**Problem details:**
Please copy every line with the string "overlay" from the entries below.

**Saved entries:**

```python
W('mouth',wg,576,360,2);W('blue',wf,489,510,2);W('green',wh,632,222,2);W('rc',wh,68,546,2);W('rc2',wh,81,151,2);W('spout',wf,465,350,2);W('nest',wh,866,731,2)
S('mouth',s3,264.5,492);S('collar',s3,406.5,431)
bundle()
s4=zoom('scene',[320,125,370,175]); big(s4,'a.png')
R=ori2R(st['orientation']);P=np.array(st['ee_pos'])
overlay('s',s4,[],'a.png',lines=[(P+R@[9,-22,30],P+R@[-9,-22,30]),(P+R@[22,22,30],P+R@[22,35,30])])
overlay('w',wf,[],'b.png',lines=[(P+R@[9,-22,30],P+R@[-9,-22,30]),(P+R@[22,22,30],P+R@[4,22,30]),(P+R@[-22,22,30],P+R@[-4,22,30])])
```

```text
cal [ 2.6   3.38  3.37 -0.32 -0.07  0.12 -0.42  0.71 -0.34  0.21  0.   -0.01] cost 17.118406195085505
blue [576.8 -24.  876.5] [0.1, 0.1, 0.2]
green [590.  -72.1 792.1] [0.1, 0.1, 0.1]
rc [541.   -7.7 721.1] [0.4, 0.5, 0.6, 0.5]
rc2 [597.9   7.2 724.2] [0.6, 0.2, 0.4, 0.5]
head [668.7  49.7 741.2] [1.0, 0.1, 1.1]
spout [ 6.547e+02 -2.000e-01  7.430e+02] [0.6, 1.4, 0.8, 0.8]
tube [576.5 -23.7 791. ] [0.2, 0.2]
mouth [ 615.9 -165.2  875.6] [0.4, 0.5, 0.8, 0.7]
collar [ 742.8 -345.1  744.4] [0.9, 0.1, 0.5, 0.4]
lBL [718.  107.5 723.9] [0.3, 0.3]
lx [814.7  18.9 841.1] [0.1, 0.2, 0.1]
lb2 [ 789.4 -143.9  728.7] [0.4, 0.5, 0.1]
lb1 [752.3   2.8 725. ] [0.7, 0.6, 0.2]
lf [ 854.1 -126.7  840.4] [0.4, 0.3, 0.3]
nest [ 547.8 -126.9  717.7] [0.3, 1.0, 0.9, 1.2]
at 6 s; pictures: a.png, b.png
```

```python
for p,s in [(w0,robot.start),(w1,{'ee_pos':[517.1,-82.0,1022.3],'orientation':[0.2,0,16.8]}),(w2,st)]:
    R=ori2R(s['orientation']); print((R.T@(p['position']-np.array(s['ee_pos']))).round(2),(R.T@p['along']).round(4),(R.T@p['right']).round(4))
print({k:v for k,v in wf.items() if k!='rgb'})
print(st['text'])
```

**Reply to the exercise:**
overlay('s',s4,[],'a.png',lines=[(P+R@[9,-22,30],P+R@[-9,-22,30]),(P+R@[22,22,30],P+R@[22,35,30])])
overlay('w',wf,[],'b.png',lines=[(P+R@[9,-22,30],P+R@[-9,-22,30]),(P+R@[22,22,30],P+R@[4,22,30]),(P+R@[-22,22,30],P+R@[-4,22,30])])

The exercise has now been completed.